The boy’s arms and legs remained motionless for a few heartbeats. Then he came alive. His hips bucked. He thrashed. A feeble buzz emanated from his armpit. Amos bore down on the pillow. Greasy balls of sweat popped on his forehead.
Eli’s hands rose to touch the Reverend’s face—gently, the caress of a lover. The melted hook tugged at the skin just below his eye, snagging on the socket bone. You little bastard! The fingers of Eli’s other hand hooked into claws that tore shallow cuts into the Reverend’s cheeks.
“Hell spawn!” Amos hissed.
The Reverend pushed down so hard that he could see the distorted features of the boy’s face through the pillow. A nest of snakes thrashed somewhere behind his abdominal cavity, just above his groin—a fluttery squirming sensation. He was doing it, by thunder! He was actually doing it!
More flies buzzed out of Eli’s armpit, sluggishly as if drunk, bumping into Amos’s face. Amos was much bigger than the boy, who was nothing but a wasted shell; Eli soon began to flag. His arms waved about weakly. His heels drummed on the cot. Then the electricity went out of his body. Amos felt it, no different from pulling the plug on a blender.
Amos exhaled. His arms relaxed. The boy sank down into the mattress; with the life sucked out of it, his body seemed to deflate like a leaky balloon. Amos took in a shuddering inhale and let it go. His breath came out as a series of whimpery giggles.
“Hee-aah-heeeeee-hee-heee…”
He wiped the blood off his face. He would have to come up with an excuse for the cuts on his cheeks. He could say he’d been scratched by a critter from the woods, but he couldn’t recall seeing an animal for some time now. No matter. He was adroit with lies. Already that feeling of elation was ebbing; the seltzer effervescence that had percolated through him during the act of killing Eli was going flat. In its place was a leaden heaviness, as if his veins were full of molasses.
He removed the pillow from Eli’s face. The boy’s eyes were closed, his features reposed in death.
“Ashes to ashes, dust to du—”
Eli’s eyes popped open. They were black—the irises blown out, a thin band of bloodshot gray at the edges. His mouth split in a grin, an expression that sat horribly upon the face of someone so young: the come-hither leer of an ancient fairground carnie.
“Was that fun?” Eli asked teasingly. “Did you enjoy that, Reverend?”

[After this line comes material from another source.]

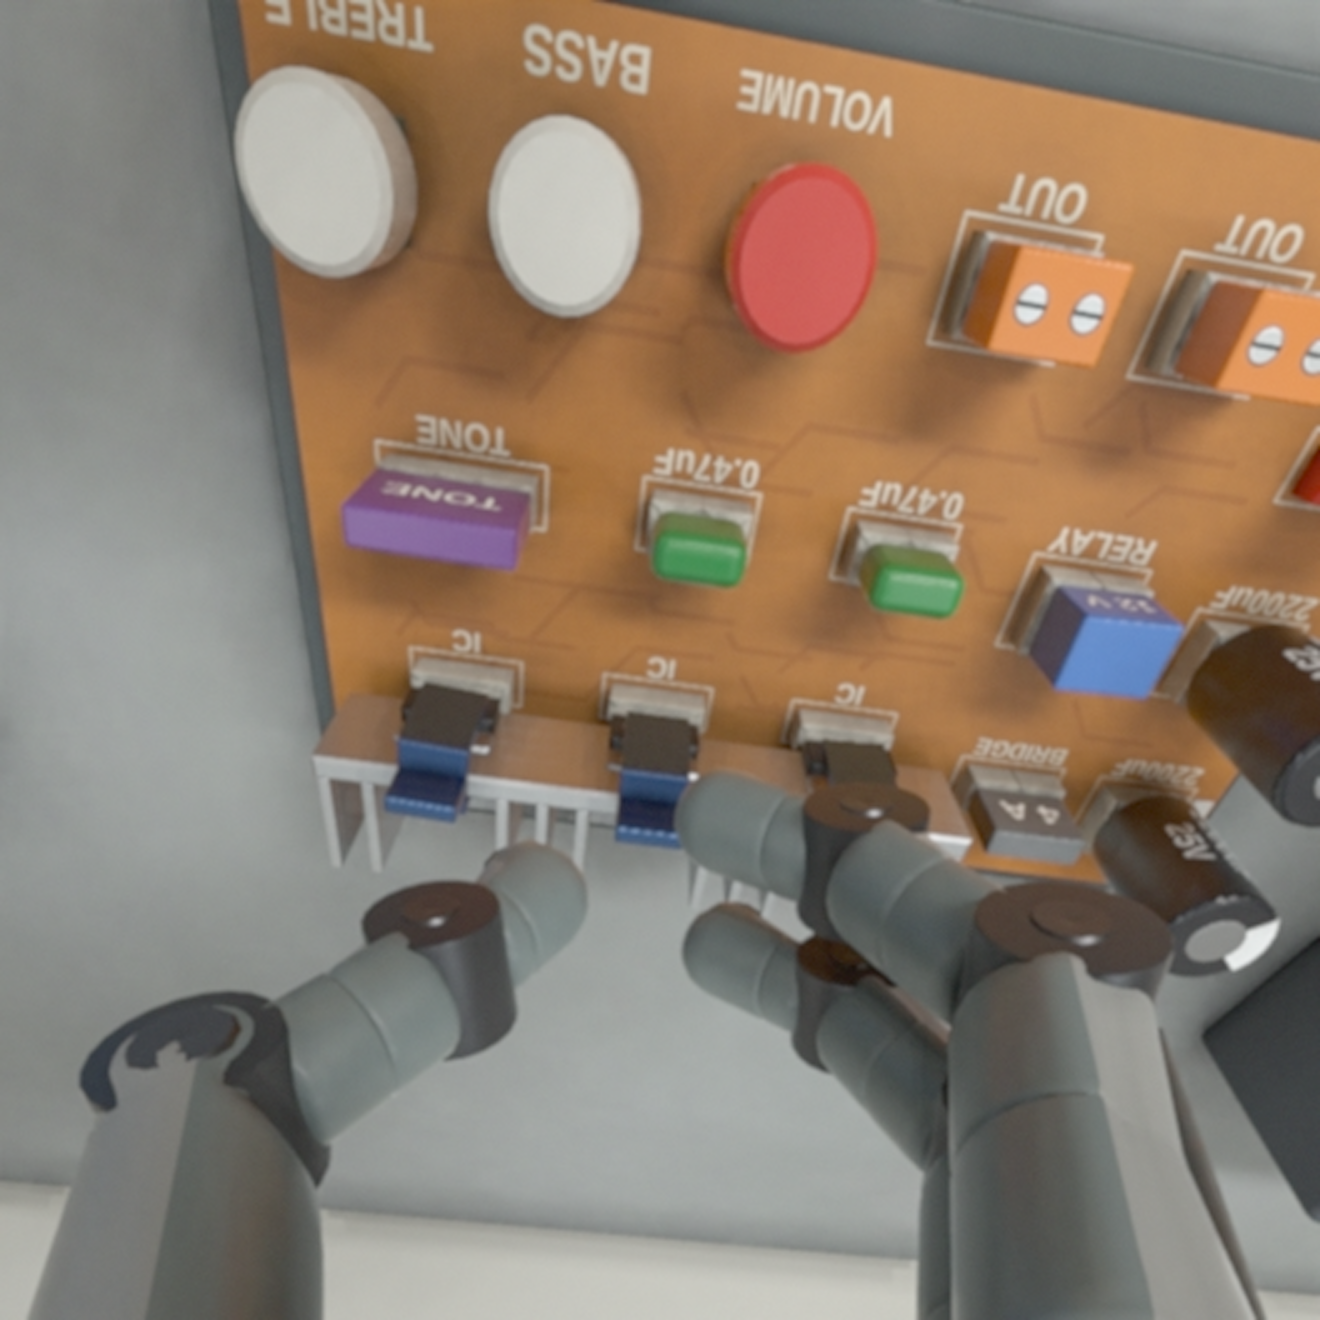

The boy shivered in obvious delight. His breath was indescribably foul, bathing the Reverend’s face with its noxious vapors. His grin stretched wider and wider. He began to titter. The sound hacksawed across Amos’s nerve endings. His initial sense of shock and soul-deep revulsion gave way to a terror that coated his brain in a tar-like layer of blackness, choking out every rational thought.
I sent you to hell, the Reverend thought helplessly.
“I came back,” the boy said.
Eli reached for him with the witchy, gnarled fingers of one hand. The nails were as black as if blood had burst beneath them. The Reverend reared and fell off the cot; his ass struck the floor as a shock wave juddered up his tailbone.